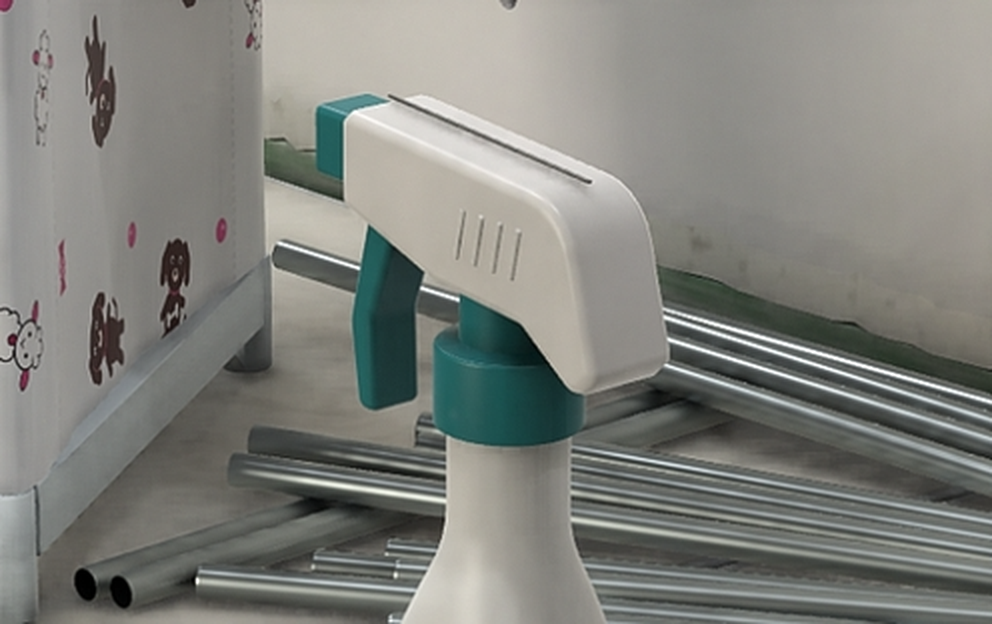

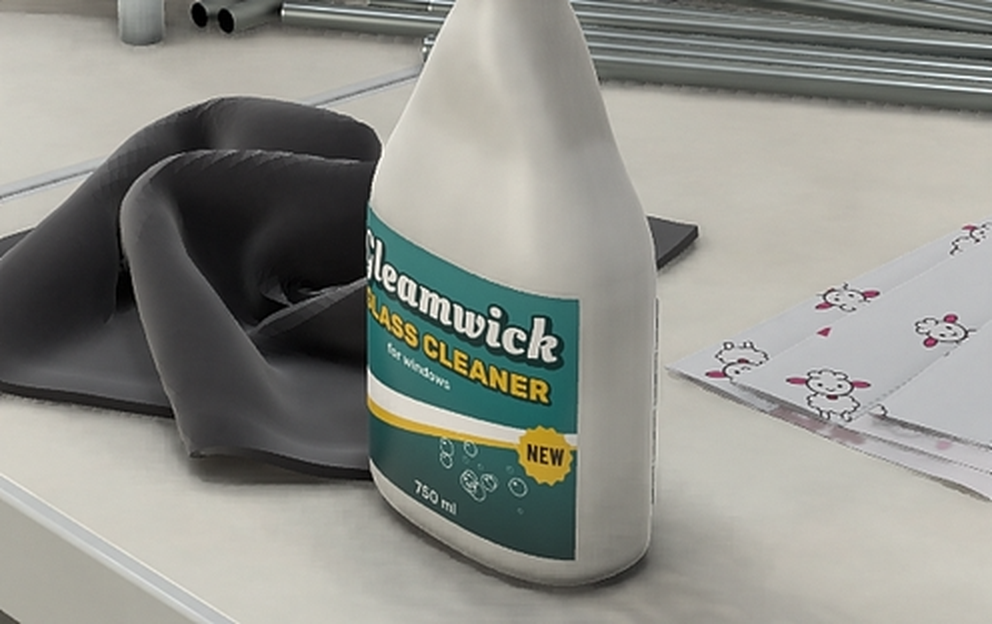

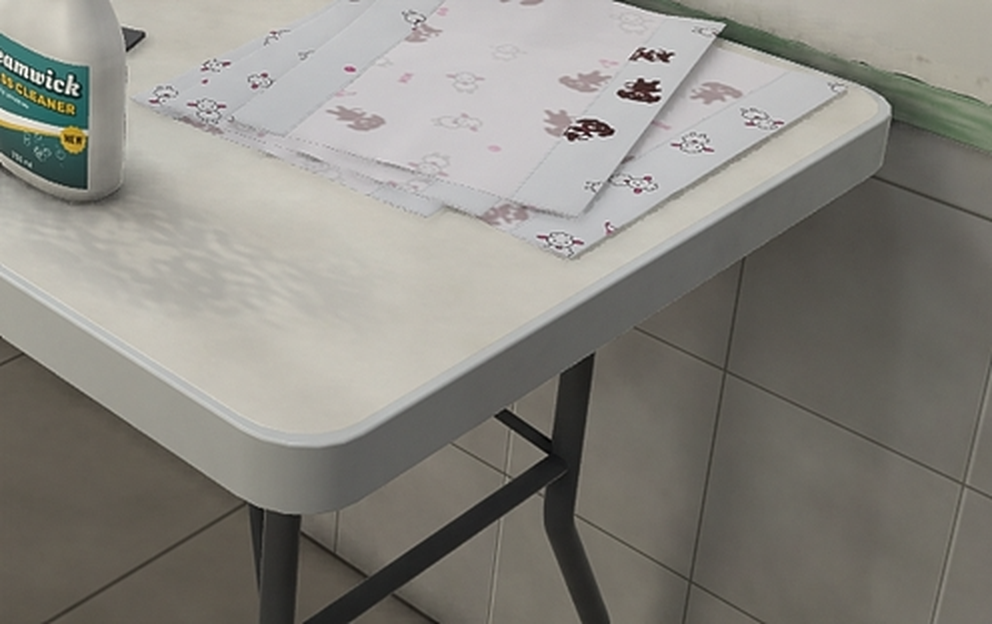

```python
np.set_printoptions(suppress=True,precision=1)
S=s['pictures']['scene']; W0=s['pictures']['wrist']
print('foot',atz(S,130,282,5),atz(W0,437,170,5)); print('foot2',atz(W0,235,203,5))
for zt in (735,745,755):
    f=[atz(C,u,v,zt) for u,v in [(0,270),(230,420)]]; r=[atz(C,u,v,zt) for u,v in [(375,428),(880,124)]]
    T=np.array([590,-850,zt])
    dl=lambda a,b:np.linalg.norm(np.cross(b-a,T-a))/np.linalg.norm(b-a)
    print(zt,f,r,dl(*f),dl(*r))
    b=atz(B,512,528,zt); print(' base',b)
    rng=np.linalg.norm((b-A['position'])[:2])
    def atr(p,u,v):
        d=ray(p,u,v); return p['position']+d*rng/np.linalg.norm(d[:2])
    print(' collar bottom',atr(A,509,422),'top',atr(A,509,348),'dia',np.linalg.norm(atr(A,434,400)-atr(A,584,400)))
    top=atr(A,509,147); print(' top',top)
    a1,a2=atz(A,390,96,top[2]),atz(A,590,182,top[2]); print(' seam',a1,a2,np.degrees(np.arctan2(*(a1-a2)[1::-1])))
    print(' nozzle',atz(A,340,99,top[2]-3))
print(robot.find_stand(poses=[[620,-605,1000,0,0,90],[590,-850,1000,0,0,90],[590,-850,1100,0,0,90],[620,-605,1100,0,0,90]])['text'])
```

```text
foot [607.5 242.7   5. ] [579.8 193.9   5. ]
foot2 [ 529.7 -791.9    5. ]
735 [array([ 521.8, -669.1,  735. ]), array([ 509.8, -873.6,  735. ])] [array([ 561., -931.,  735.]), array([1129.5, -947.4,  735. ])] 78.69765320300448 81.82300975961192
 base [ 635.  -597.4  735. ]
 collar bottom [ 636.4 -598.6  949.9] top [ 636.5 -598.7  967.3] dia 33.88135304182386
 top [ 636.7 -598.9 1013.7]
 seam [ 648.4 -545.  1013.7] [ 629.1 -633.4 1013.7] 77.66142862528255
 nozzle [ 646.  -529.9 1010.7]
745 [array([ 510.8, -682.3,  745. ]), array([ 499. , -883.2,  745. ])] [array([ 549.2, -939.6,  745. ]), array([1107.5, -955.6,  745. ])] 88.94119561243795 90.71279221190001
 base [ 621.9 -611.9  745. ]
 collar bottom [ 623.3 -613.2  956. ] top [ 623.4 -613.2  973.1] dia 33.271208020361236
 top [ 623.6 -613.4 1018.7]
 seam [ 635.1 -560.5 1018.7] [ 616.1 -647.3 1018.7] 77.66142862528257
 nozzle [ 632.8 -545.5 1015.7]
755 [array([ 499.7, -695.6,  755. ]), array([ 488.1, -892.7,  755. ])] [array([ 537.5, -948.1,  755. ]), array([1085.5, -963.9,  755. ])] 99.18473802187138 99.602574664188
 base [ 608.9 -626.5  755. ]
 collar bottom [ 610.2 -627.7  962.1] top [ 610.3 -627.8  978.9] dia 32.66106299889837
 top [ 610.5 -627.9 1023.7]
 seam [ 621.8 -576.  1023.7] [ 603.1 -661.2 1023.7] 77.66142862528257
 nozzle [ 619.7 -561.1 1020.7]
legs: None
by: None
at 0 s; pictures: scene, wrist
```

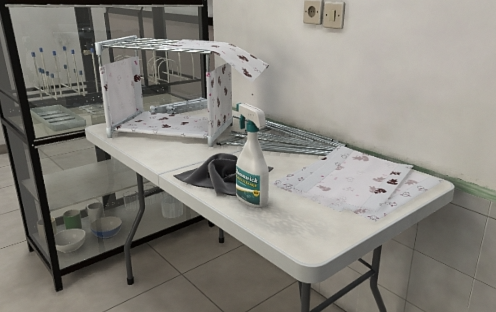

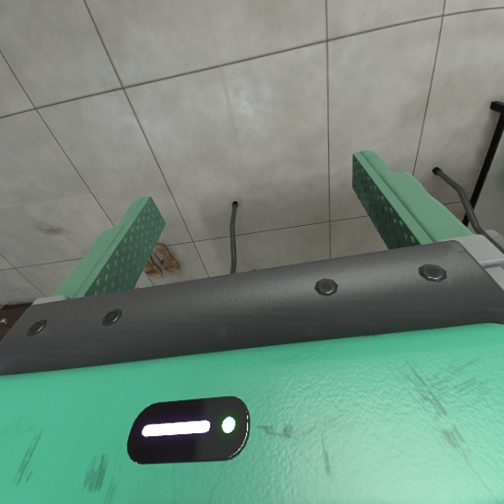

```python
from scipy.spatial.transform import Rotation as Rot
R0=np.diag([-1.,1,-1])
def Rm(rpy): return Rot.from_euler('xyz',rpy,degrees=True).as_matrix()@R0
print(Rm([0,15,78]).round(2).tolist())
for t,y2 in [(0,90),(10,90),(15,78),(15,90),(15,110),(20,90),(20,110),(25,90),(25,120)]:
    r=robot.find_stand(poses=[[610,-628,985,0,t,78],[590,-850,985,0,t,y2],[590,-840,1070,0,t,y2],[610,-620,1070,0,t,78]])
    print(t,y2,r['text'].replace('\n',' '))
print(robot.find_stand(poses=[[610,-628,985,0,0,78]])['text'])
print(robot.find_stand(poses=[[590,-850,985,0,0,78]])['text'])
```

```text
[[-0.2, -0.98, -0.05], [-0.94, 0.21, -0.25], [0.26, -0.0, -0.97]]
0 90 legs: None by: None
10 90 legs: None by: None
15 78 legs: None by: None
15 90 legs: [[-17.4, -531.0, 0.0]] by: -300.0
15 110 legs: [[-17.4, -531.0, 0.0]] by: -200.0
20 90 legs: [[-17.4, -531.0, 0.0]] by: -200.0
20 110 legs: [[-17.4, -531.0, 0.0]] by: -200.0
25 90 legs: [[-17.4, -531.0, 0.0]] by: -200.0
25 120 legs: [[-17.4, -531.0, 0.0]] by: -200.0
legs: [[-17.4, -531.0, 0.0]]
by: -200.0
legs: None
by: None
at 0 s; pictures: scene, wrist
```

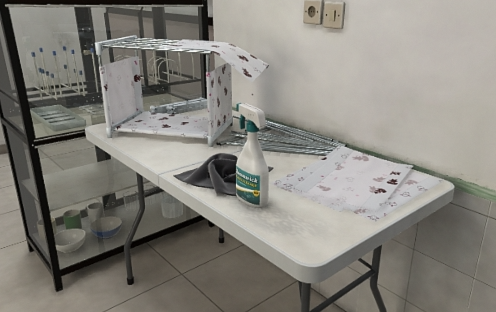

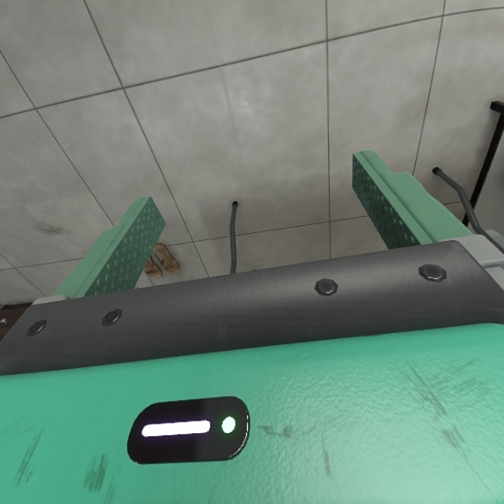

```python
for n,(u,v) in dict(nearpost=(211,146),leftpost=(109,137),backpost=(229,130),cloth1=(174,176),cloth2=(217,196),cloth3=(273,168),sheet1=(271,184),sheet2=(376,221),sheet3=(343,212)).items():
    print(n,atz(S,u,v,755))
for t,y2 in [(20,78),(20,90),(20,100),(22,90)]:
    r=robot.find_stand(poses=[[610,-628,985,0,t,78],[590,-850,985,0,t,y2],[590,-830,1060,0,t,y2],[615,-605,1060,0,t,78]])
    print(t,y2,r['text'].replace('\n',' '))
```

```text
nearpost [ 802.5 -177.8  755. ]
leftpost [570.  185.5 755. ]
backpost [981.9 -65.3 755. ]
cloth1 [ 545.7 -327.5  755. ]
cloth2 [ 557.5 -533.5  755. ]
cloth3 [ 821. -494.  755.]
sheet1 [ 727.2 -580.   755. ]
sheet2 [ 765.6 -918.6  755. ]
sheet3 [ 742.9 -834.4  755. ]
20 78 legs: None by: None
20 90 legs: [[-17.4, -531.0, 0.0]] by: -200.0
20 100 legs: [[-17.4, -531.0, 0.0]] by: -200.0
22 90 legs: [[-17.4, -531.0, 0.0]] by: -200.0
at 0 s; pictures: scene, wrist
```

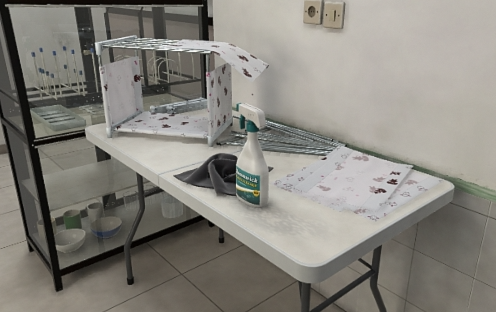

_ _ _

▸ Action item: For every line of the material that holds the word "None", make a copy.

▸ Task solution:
legs: None
by: None
0 90 legs: None by: None
10 90 legs: None by: None
15 78 legs: None by: None
legs: None
by: None
20 78 legs: None by: None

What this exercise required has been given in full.